I know you have all been anticipating the newest version of the Employee Handbook with bated breath. Unfortunately, the Employee Handbook Re-Writing Sub-Committee chairperson, Ari Knewell, incorrectly booked the conference room using the new Outlook tool (which requires solving several riddles of increasing difficulty) and the 2013 version was pushed back a full week. I would apologize for this delay, but I'm not in the habit of covering for other people's GROSS RIDDLE OVERSIGHT.
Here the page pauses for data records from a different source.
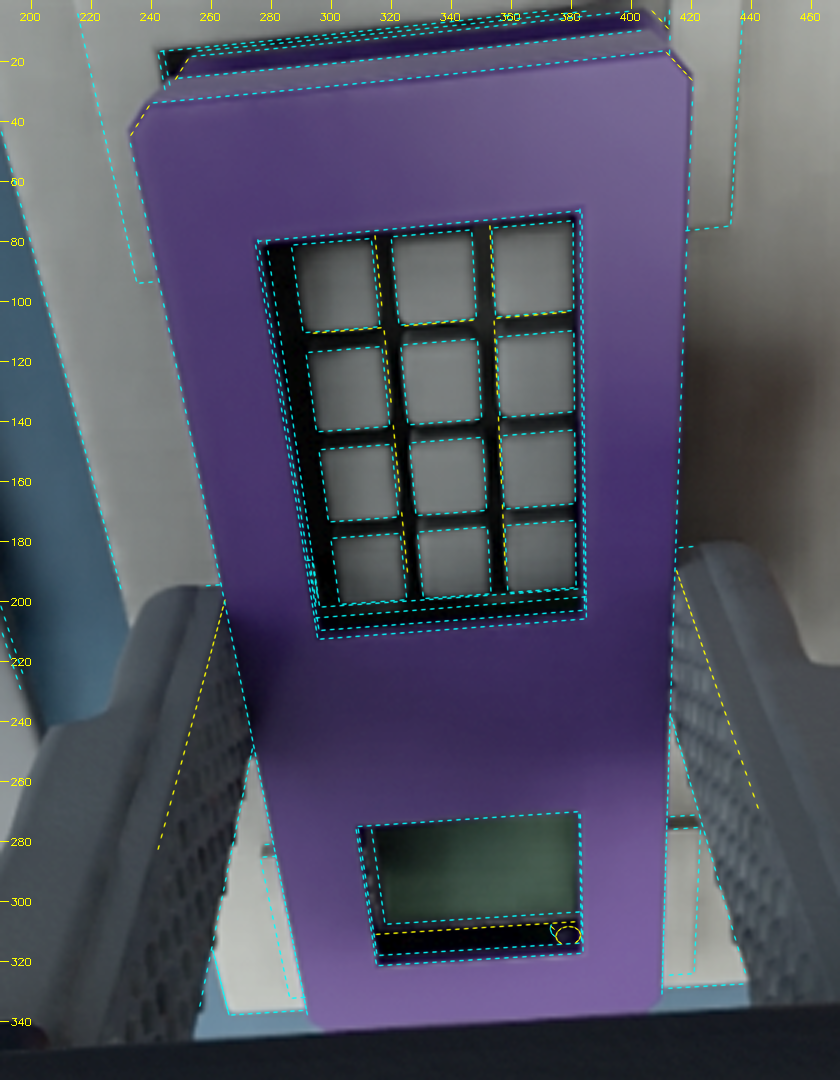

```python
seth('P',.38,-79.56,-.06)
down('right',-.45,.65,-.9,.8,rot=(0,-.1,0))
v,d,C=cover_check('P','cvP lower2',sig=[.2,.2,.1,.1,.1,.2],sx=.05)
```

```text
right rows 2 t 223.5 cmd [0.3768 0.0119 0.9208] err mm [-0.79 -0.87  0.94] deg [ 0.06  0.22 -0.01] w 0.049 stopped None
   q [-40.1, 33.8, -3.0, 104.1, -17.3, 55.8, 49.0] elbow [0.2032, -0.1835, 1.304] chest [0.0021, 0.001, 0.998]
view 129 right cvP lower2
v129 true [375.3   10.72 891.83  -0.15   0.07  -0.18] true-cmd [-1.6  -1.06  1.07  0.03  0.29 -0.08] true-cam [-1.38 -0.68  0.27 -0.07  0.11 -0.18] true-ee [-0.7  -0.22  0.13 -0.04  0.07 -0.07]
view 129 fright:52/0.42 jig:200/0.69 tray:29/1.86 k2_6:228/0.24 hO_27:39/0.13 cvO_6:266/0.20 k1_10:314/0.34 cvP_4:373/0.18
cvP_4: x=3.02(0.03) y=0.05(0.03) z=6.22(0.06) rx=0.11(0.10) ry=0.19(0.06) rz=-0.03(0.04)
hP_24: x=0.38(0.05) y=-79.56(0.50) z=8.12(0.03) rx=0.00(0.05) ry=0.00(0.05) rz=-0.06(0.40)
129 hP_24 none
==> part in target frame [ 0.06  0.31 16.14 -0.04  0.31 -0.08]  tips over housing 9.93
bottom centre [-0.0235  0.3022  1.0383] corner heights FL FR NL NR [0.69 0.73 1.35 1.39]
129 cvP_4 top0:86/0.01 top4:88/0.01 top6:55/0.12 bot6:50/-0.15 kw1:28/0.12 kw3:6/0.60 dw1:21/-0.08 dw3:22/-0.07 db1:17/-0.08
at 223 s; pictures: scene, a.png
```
OPTIONAL DESCRIPTIVE TITLE FOR IMAGE

The 2013 handbook has undergone a MAJOR OVERHAUL, and is now a word-for-word facsimile of 1994 Newberry Medal winner The Giver. YOU ARE ALL EXPECTED TO READ THE GIVER BY THE END OF THE WEEK.

If you have never read this modern classic, LISTEN UP: It provides a succinct, powerful illustration of the BENEFITS and SUSTAINABILITY of a small community from which emotions, color, and personal heterogeneity have been STRIPPED.

Even though this book is written at a 7th-grade level, I expect this exceeds many of your literary capacities. Because I'm too nice, I will provide a summary of the main points. THIS IS NOT AN ALTERNATIVE TO READING THE BOOK, FOLKS.

  • All employees will take pills to suppress their emotional and sexual "stirrings." This policy is unchanged from previous Employee Handbooks.
  • The office will have one "Receiver of Memory" who stores previous memories. As office manager, I will naturally assume this position. *YOU'RE WELCOME*
  • All employees will be limited to one son and one daughter offspring. Surplus offspring will be "released."

Do you have any questions? Then you clearly haven't been taking your pills.